Luis Ernesto Vargas, der Sprecher der Interamerikanischen Kommission für Menschenrechte für den Fall Ayotzinapa, sprach von einem »phänomenalen Wandel« im Vergleich zur Politik der Vorgängerregierung. Wie weit sich der Fall jedoch nach vier Jahren noch aufklären lässt, ist offen. Bereits 2015 war die internationale Expertengruppe bei ihren Ermittlungen auf Hürden gestoßen, die erhebliche Vertuschungs­bemühungen bis in die höchsten Ebenen der mexikanischen Justiz nahe­legen. Nicht nur waren falsche Geständnisse erzwungen worden, es waren auch unter anderem Kameraaufnahmen verschwunden und wichtige Zeugen nicht ausfindig zu machen. Auch wird einer der fünf Busse, mit dem die Studenten unterwegs waren, weiterhin vermisst. Bei dem von der mexikanischen Staatsanwaltschaft als Beweismittel präsentierten Fahrzeug handele es sich nicht um denselben Bus, den die Studenten nutzten, schlossen die Experten. Vier Jahre später dürften sich neue Ermittlungen keineswegs einfacher gestalten.

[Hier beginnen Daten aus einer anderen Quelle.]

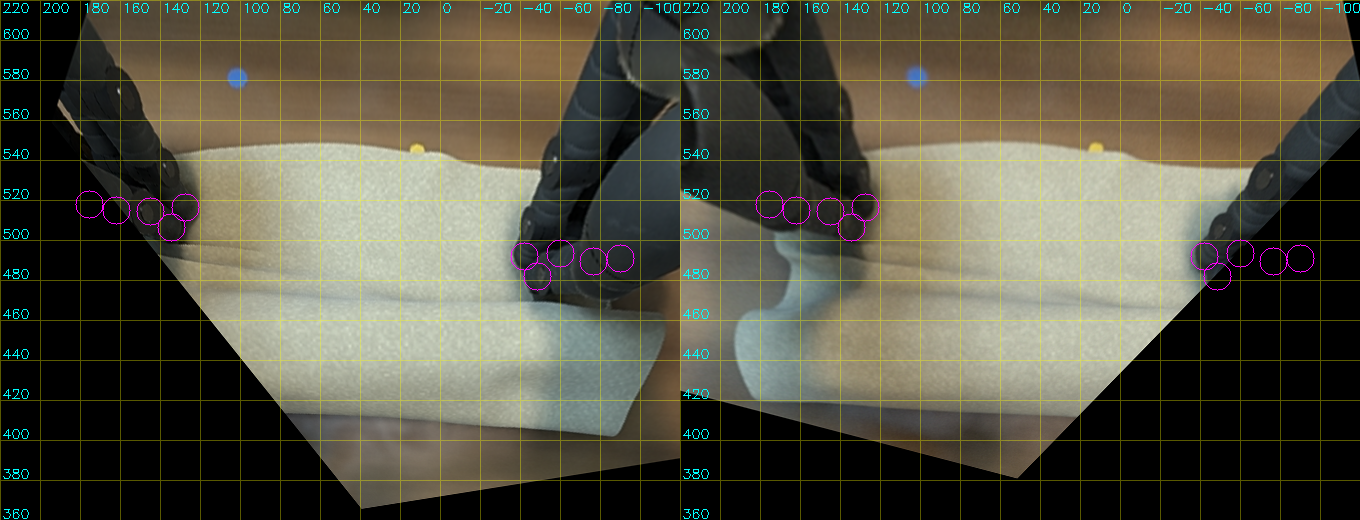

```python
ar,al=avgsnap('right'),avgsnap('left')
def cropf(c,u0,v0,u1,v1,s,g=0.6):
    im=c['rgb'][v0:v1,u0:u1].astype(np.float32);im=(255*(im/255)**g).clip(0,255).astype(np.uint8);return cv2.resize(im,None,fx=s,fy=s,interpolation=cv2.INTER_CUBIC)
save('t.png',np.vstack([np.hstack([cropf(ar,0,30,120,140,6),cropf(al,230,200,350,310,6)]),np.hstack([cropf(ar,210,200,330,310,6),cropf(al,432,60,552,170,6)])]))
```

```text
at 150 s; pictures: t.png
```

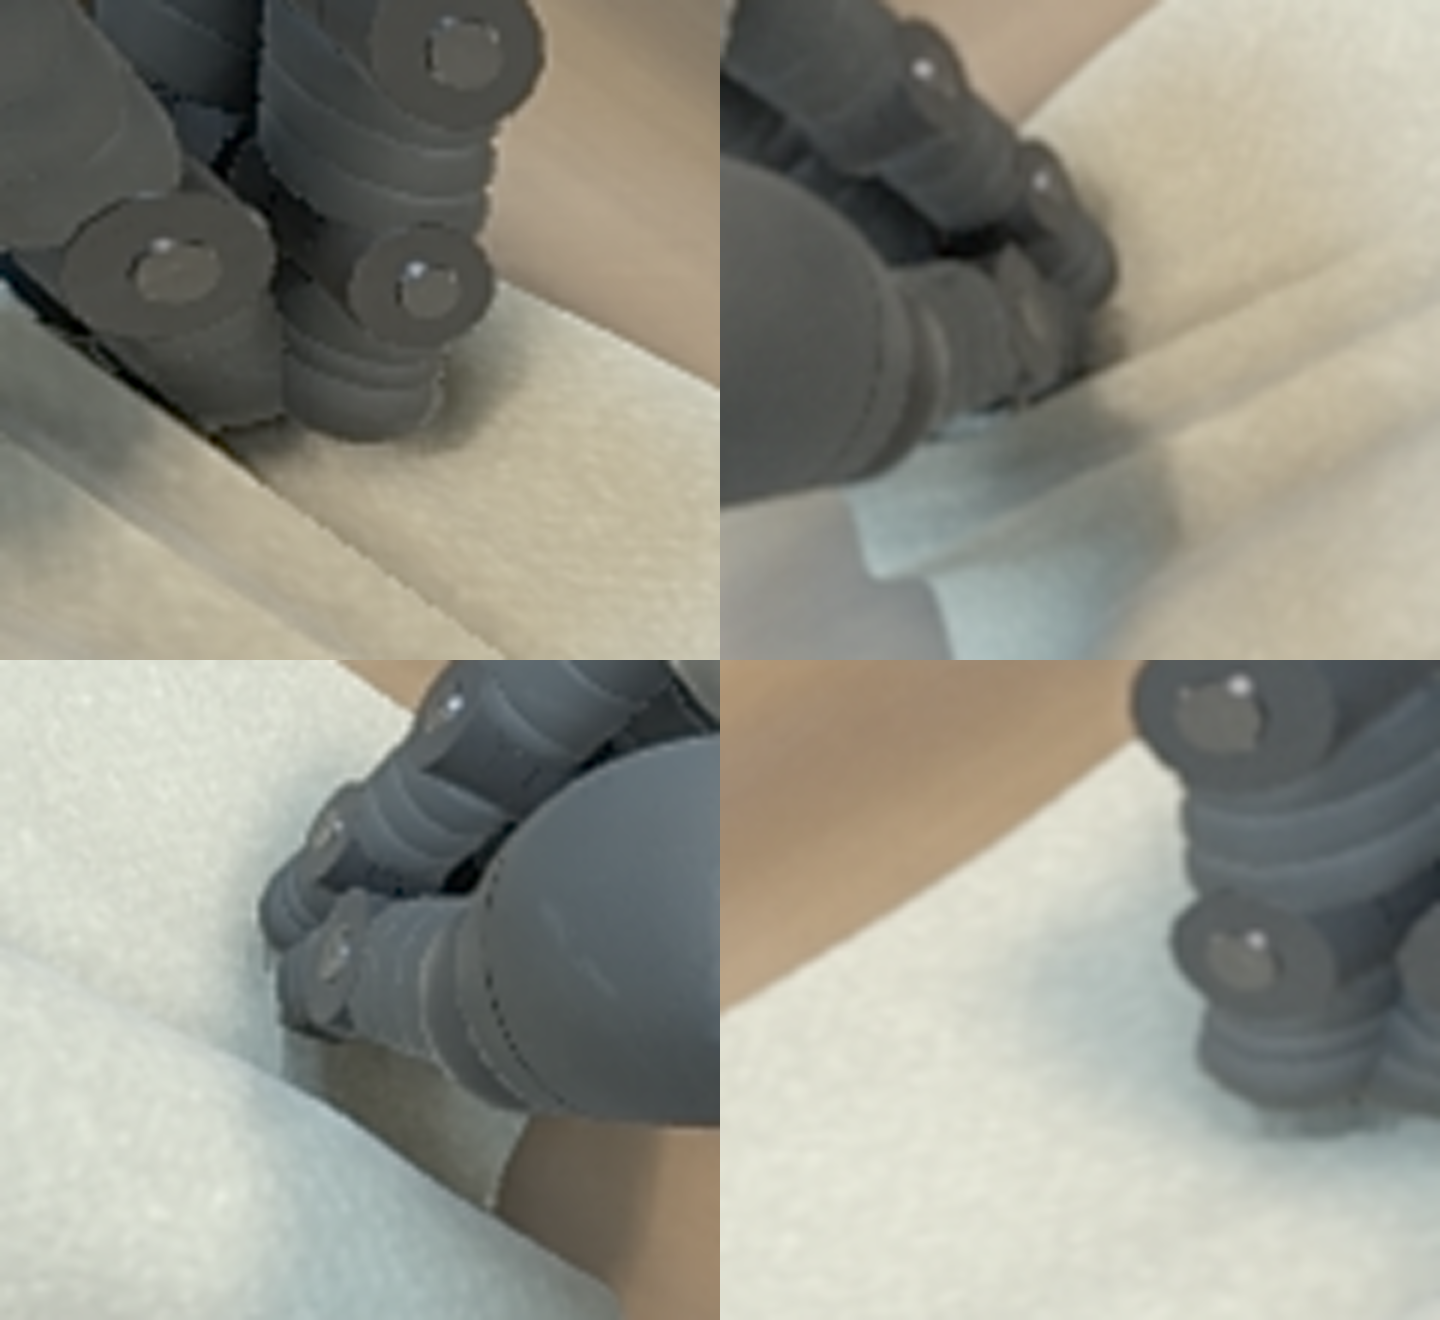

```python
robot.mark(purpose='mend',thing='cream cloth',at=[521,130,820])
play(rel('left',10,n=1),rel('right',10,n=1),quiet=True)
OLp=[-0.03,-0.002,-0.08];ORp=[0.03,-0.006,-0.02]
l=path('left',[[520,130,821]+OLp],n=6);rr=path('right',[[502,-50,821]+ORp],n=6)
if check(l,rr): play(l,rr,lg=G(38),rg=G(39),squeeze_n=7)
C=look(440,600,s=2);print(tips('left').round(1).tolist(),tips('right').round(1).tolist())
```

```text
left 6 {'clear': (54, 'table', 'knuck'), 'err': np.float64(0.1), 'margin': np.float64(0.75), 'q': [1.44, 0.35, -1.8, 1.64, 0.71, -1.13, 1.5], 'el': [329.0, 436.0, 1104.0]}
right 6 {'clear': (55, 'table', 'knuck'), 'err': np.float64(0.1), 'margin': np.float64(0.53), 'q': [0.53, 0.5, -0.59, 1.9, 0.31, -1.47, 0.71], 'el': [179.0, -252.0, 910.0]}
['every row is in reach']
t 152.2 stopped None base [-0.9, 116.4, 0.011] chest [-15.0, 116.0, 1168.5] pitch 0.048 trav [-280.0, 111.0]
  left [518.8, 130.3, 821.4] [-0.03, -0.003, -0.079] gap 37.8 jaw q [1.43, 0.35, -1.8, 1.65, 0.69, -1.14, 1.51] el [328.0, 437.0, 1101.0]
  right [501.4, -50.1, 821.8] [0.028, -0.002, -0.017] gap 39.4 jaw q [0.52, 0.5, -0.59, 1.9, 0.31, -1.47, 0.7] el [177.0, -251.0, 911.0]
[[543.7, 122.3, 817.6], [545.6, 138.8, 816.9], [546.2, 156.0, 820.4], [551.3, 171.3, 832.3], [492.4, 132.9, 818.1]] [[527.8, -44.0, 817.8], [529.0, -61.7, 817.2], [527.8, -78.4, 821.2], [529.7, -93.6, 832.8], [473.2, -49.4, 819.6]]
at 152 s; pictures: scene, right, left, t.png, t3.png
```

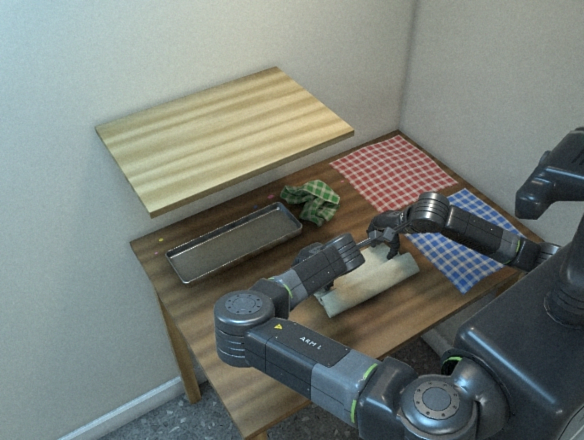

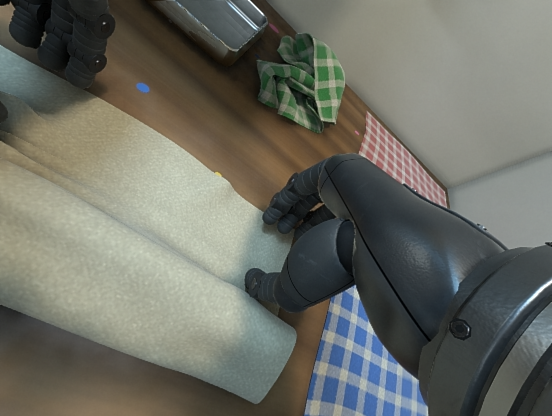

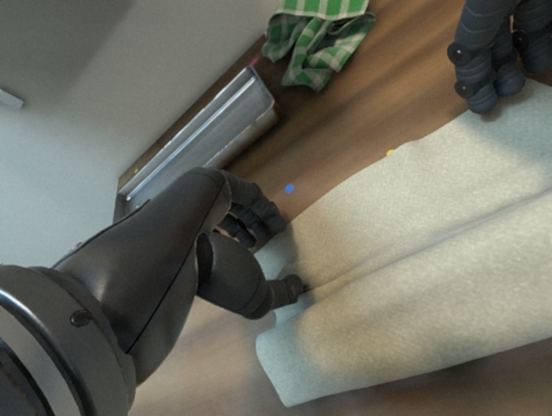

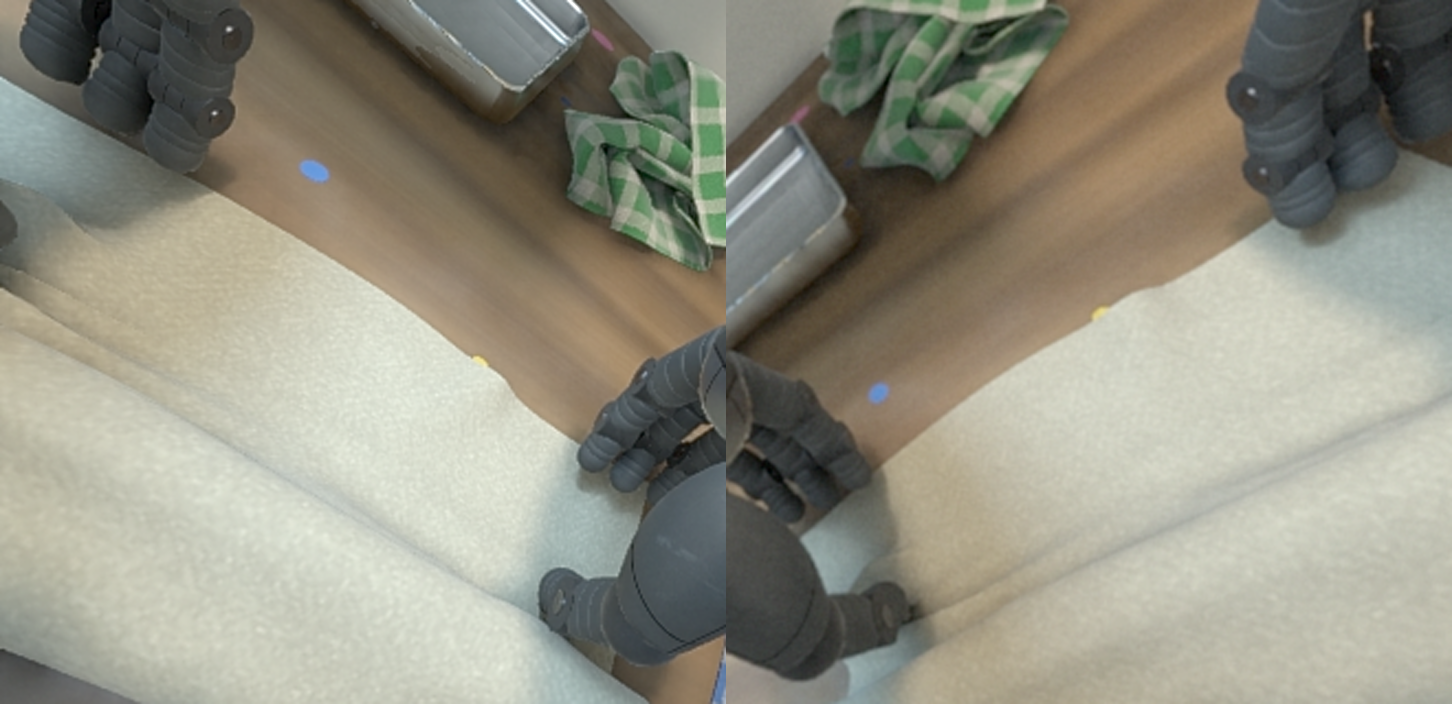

Dennoch erhoffen sich die Anwälte der betroffenen Familien Zugang zu bisher unter Verschluss gehaltenen Informationen. Unter anderem verpflichtet das Dekret staatliche Einrichtungen zur Offenlegung aller relevanten Dokumente für die Ermittlungen. Dazu könnten auch Berichte und Dokumente des 27. Infanteriebataillons und des Verteidigungsministeriums gehören, die bisher zurückgehalten wurden.

Die Angehörigen der Vermissten fordern, dass die Ermittlungen nun an die Empfehlungen des Berichts der GIEI anknüpfen. Unter anderem hatte diese eine genauere Untersuchung der Verwicklung der Bundespolizei und der Armee in den Fall nahegelegt. Ebenso müsse untersucht werden, ob die Studenten unwissentlich Fahrzeuge gekapert hatten, die vom organisierten Verbrechen zum Transport von Drogen verwendet wurden. So könnte in einem der gekaperten Busse Heroin versteckt gewesen sein. Iguala liegt in einem wichtigen Transportkorridor von Heroin in die USA.

Ayotzinapa sei ein Fall in einer langen Reihe ungeklärter Menschenrechtsverbrechen, merkte Martínez in ihrer Rede an: »Es sind nicht nur unsere 43 Kinder. Es gibt Tausende weitere Familien, denen ein Angehöriger fehlt.« Nach offiziellen Angaben gelten rund 37 000 Menschen in Mexiko als vermisst.

Vergangene Woche bestätigte López Obrador, dass die Wahrheitskommis­sion in der ersten Januarhälfte ihre Arbeit aufnehmen werde.